August chuckled. “How many times have I heard that line before, Gil? Just doing my job. How many lives, innocent or otherwise, have been ruined under the guise of someone like you or me doing his damned job?”
Silence fell between the two where only the murmur of the SUV’s engine could be heard. After a moment, August reached for the papers and returned them to the folder from which they’d been removed.
Gil studied him. “I need you to be straight with me. Are you going along with this? Or are you planning to buck the system? Kick back against authority for the first time ever in your star-studded career? I’d like to know something before we go about our day…you’re not exactly giving me a warm and fuzzy feeling.”

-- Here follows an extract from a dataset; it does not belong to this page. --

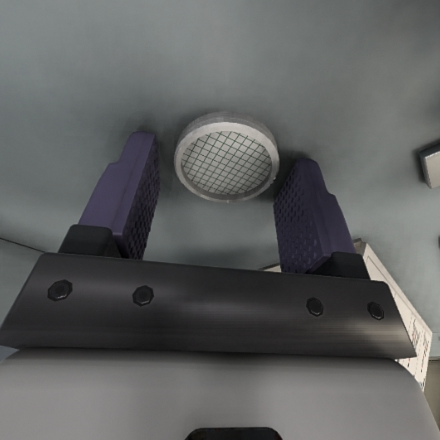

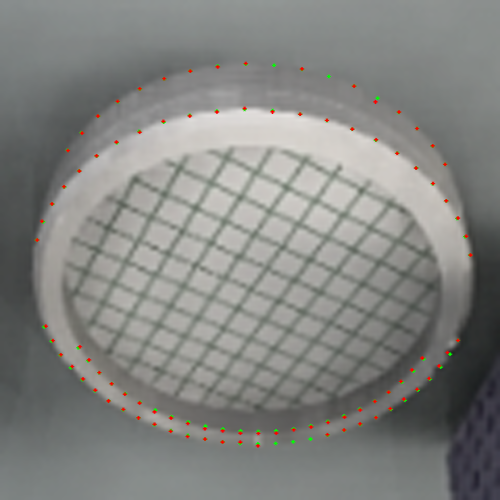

August thought a moment. “I don’t know, Gil.” He sighed again. “I’ve been on both sides of this. I’ve given orders and taken them. I’ve never been insubordinate, and I don’t tolerate insubordination. I respect authority and the chain of command…it’s in my blood. I’ll follow my orders and adhere to the terms of this recent…addendum, but I’m doing so under protest. I won’t do it without making my objections known.”
“You sure you want to go down that road, knowing how it could be interpreted in our current setting? They could charge you with high treason, hang you from the tallest tree with the shortest rope.” Gil retrieved his coffee. “What are you going to do? Go straight to Seth Bates and file a formal written complaint? What makes you think he’ll give a shit?”
“Fuck Seth Bates.” August sneered. “He isn’t the king’s hand anymore. He screwed up one too many times, and Bronson booted him from the castle. Now he’s running the ham-fisted equivalent of mobile janitorial missions. He’s recovered some contraband, brought in a few new detainees, hoping it would help him regain Bronson’s good graces, but it hasn’t worked. That emasculate shit stain is a lame duck. Lucky to be alive, if you ask me.”
“Tell me how you really feel about him,” Gil joked. “Sorry, guess I overlooked how privy you were to upper-tier insider intel.” A pause. “I guess that leaves the big cheese himself. You think Bronson will give a shit?”
August got a nasty feeling in the pit of his stomach at the mention of the regional commander’s name. If he ever were to pay Bronson a visit, he’d be lodging a great deal more than a formal complaint over the recent addendum to his orders. “I’ve met him…spoken face-to-face with him before. He’s got a bit of a God complex, but he seems reasonable. I think Solve for X was his creation initially. I could see it in his eyes when he handed it off to me. He looked delighted but nervous, like an inventor presenting a product to an investor, or one of those contestants on that Shark Tank show.”
“Ha! I remember that one!”
August remained on topic. “But this addendum…it’s something else. It’s…beyond him.”